Studying the provided expansive pool of data, the analytics engine, in most cases powered by modern AI technologies, recommends the best course of action.
For instance, in manufacturing, prescriptive analytics can predict when machinery or equipment is likely to fail. By analyzing historical data and performance metrics, it recommends maintenance schedules, extending lifespan, and minimizing downtime.
Financial institutions use prescriptive analytics to counter fraud. Analytics tools monitor transaction data, detect anomalies, and recommend security measures.
In modern marketing, prescriptive analytics stands at the helm of campaign strategies.
There’s a variety of ways prescriptive analytics tools can be used to maximize productivity and top-up your revenue.
Conclusion
In business, making intuitive decisions is a gamble, and leaving it all to chance is a luxury no company can afford. Data-driven strategies provide managers and executives with the power of X-ray vision when it comes to spotting productivity gaps, creating opportunities, and making impactful decisions.
By embracing data analytics, your business will become more agile, resilient, and responsive to rapid market changes. Constantly learning from a vast data landscape in today’s dynamic world, a business sets itself up for continuous evolution.
It’s a long-term winning strategy that creates an innovative corporate culture and gives you a competitive advantage in the market.
Coherent Solutions is your trusted data analytics partner
Creating a data analytics pipeline from scratch may prove to be a tricky endeavor. Out-of-the-box open-source solutions are sometimes very limited in functionality and enterprise platforms are pricey and never provide complete flexibility to specific business cases.
Oftentimes, you just can’t go around the necessity for technical expertise. Experienced data scientists, analysts, and developers, like the ones we have at Coherent, know the ins and outs of building and integrating data-driven models into established and running business processes.
Acting as your trusted partner, our team can harness the flexibility of data science development tools like Python, R, and SQL to build the entire data analytics infrastructure tailored to your business. Taking a shorter route, we can also customize enterprise platforms like Salesforce, Microsoft Power BI, and others to meet your individual needs and preferences.

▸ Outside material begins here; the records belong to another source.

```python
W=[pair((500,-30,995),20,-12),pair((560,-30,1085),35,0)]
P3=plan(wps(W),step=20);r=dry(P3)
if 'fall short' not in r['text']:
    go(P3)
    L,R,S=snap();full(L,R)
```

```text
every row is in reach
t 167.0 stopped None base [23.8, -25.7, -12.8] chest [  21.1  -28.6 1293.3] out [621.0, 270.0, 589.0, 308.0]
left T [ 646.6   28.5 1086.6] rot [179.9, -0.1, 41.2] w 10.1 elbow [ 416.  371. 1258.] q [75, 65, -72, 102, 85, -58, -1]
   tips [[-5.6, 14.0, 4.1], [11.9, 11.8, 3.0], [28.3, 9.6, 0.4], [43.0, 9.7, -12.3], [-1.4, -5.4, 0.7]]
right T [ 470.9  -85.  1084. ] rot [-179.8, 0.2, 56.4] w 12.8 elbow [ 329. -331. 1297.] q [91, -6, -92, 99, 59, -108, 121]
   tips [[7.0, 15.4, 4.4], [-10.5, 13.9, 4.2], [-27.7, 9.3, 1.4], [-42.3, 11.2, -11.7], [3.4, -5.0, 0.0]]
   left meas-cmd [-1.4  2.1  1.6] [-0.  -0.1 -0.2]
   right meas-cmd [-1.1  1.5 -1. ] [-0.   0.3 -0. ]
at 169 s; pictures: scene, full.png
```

Discover how our data analytics services can elevate your business strategy to new heights. Contact us now to discuss the specifics of your data-driven business goals, and let’s embark on a journey of transforming your raw data into actionable insights.
FAQ
1. What does data analytics in business do?

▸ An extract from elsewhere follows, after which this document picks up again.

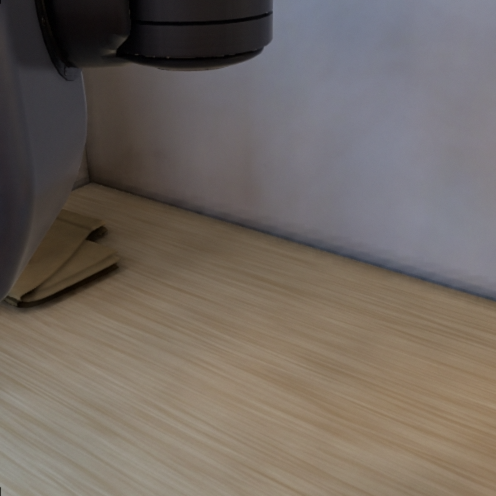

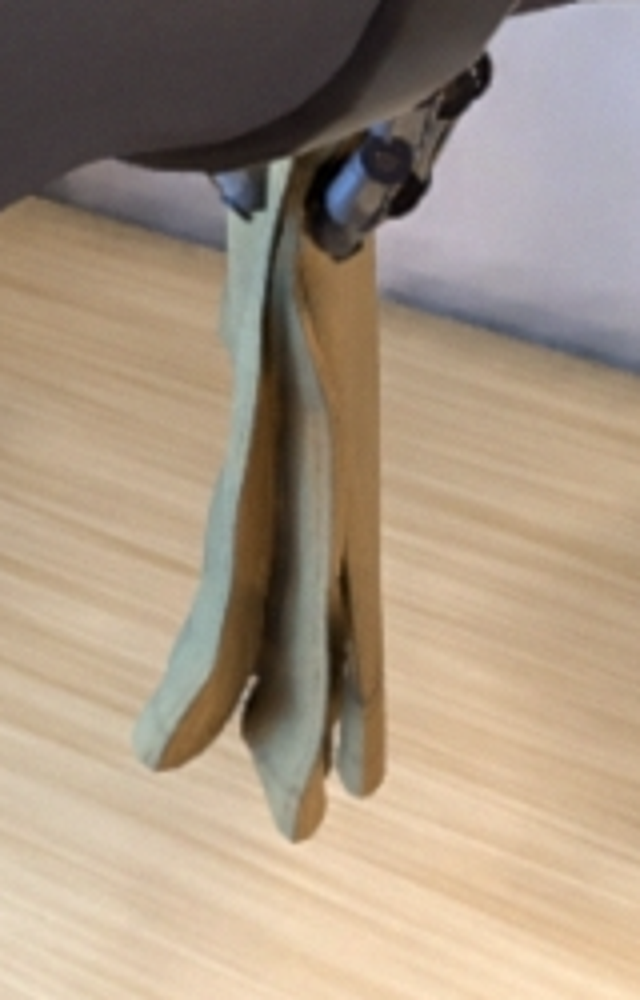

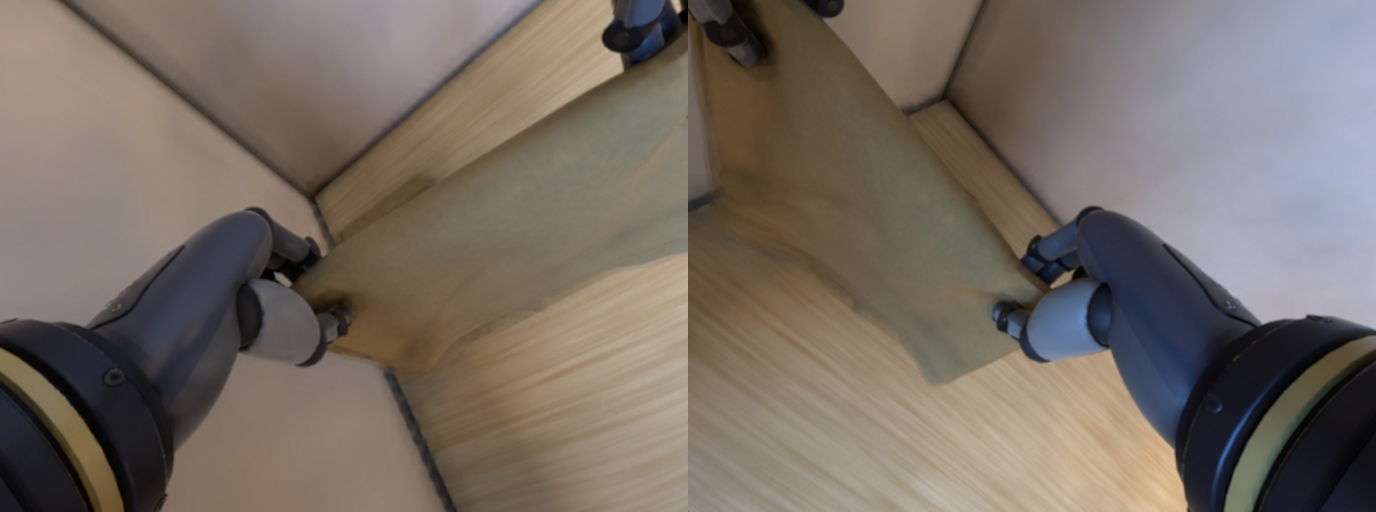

Businesses utilize data analytics to uncover crucial growth prospects, identify emerging market trends, analyze and predict customer behavior, guide product development, optimize marketing efforts, improve operational efficiency, manage risk, and inform strategic and tactical decisions across various departments.
2. What are the 4 types of business analytics?

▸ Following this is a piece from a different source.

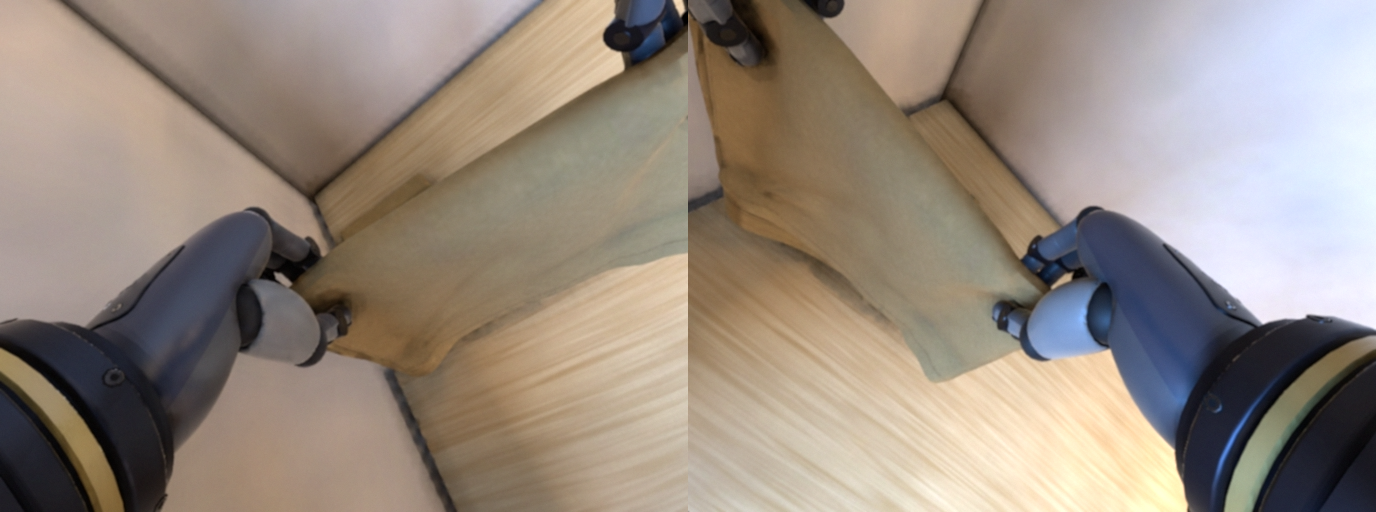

Descriptive, diagnostic, predictive, and prescriptive analytics are the 4 types of business analytics that assist businesses in maximizing the value of their data.
3. Why is business analytics important?
Business analytics serves as an essential tool for companies aiming to excel in today’s data-driven, dynamic business landscape. By predicting future trends and outcomes, it empowers proactive decision-making and effective risk management.
4. What are the 5 steps in data analytics?
The data analysis process involves five key steps:
- Business problem identification: Start by identifying the relevant business questions or objectives that need data-driven answers.
- Data collection and storage: Gather and store the necessary data from various sources, ensuring its quality and reliability.
- Data cleaning and preparation: Cleanse and prepare the data to remove inconsistencies, missing values, and errors.
- Data analysis: Perform in-depth analysis using statistical methods, machine learning, or other techniques to extract insights.
- Data visualization and communication: Present the findings visually through charts, graphs, or reports to empower decision-making and communication.